Gegen Reizungen und Juckreiz wirkt Niacin (Vitamin B3) und zur Förderung der Wundheilung Dexpanthenol. Erste probiotische Cremes sind auf dem Markt, sie sollen helfen, das Mikrobiom samt Immunabwehr zu stärken und so Entzündungen und vorzeitiger Hautalterung vorzubeugen.

Anti Aging von innen

Bei der Hautalterung spielen viele Faktoren eine Rolle. So sind nur 30 Prozent genetische Veranlagung, den Rest haben wir selber mit in der Hand. Eine hohe Feinstaubbelastung und Umweltgifte tragen zu einer beschleunigten Hautalterung bei. Worauf man selber aktiv Einfluss nehmen kann, ist die Lebensweise. Wer regelmäßig ausreichend schläft, sich viel bewegt, das persönliche Stresslevel niedrig hält und auf Rauchen, sowie übermäßigen Alkoholkonsum verzichtet, tut seiner Haut schon mal etwas Gutes. Besonders wichtig bei Hauterkrankungen und für ein faltenarmes Äußeres ist eine gesunde Ernährung: "Die Haut wird geschützt, erneuert und repariert. Dazu braucht sie Eiweiße, Kohlenhydrate und Fett sowie Mikronährstoffe, also Vitamine, Mineralstoffe, Omega-Fettsäuren und sekundäre Pflanzenstoffe, etwa Pflanzenfarbstoffe", sagt Adler. Um Nährstoffmängel wie Zinkmangel oder Eisenmangel auszuschließen, empfiehlt die Hautärztin einen Bluttest.

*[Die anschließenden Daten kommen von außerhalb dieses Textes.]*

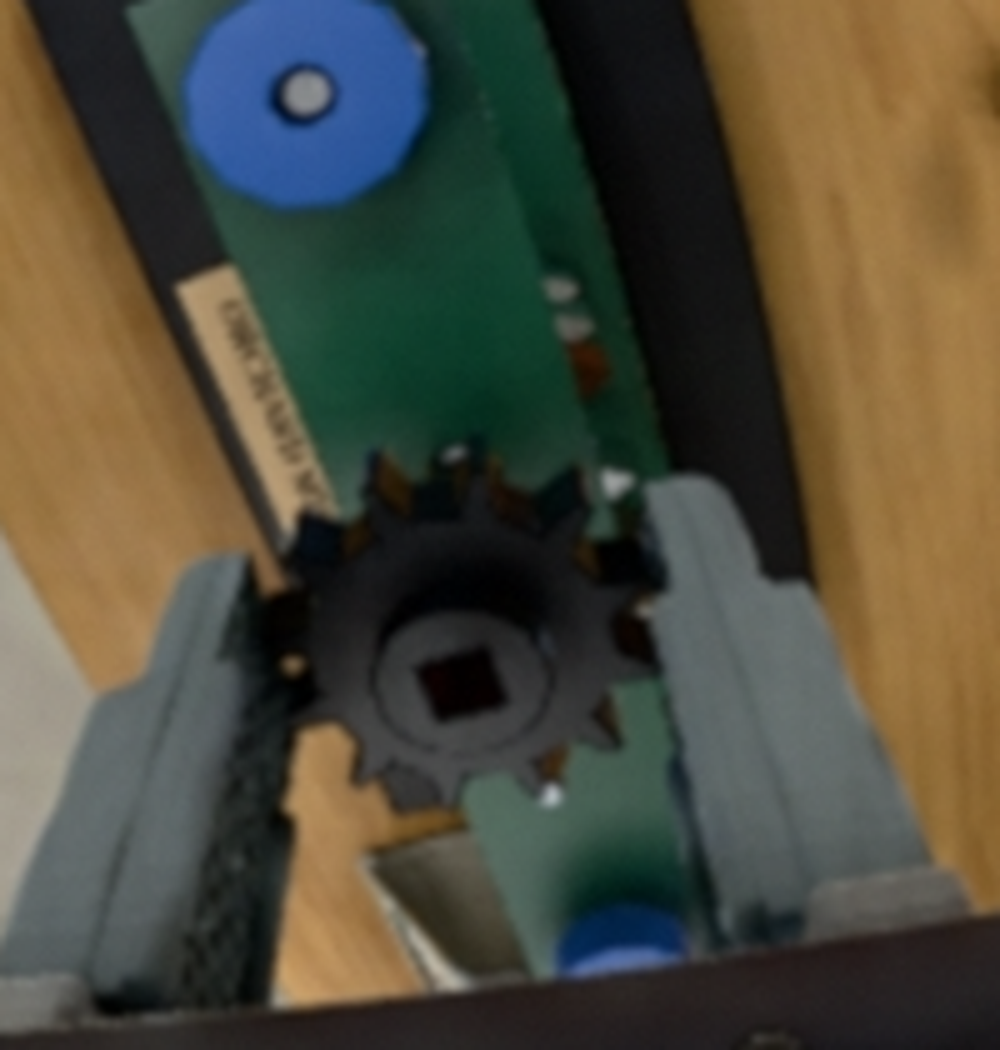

Adler zufolge sollte man auch der Gesundheit zuliebe auf Zucker, Weißmehl, Junk Food sowie Fertigprodukte verzichten. Stattdessen gilt es, viel Obst und Gemüse zu essen. Omega-3-Fettsäuren (zum Beispiel in Lachs, Leinöl oder Walnüssen) wirken zudem anti-entzündlich. Auch gut für die Haut ist eine Knochenbrühe: "Die Hyaluronsäure und das Kollagen aus dem Knochen bauen die Haut auf und strafft das Bindegewebe", betont die Hautärztin. Wer nicht kochen mag, kann Hyaluronsäure und Kollagen aber auch als Nahrungsergänzungsmittel zu sich nehmen.

Eine gesunde Darmflora ist besonders wichtig: "Es gibt verschiedene Studien, die zeigen, dass Hautprobleme mit dem Mangel an verschiedenen Bakterienstämmen zusammenhängen", sagt Adler. Doch das ist noch nicht alles, denn eine schlechte Darmflora macht sich nicht nur in Hautproblemen bemerkbar, sondern lässt die Haut auch schneller altern: "Wer keine Artenvielfalt im Darm, oder entzündungsfördernde Bakterien im Überschuss hat, altert schneller", warnt die Hautärztin. Um die Darmflora wieder aufzubauen, sollte man daher viele lösliche Ballaststoffe und fermentierte Lebensmittel wie unpasteurisiertes Sauerkraut, Kefir oder Joghurt essen. Ebenso können auch Probiotika eingesetzt werden. Hier sollte man sich in der Apotheke oder beim Hautarzt beraten lassen, welches Produkt das richtige ist.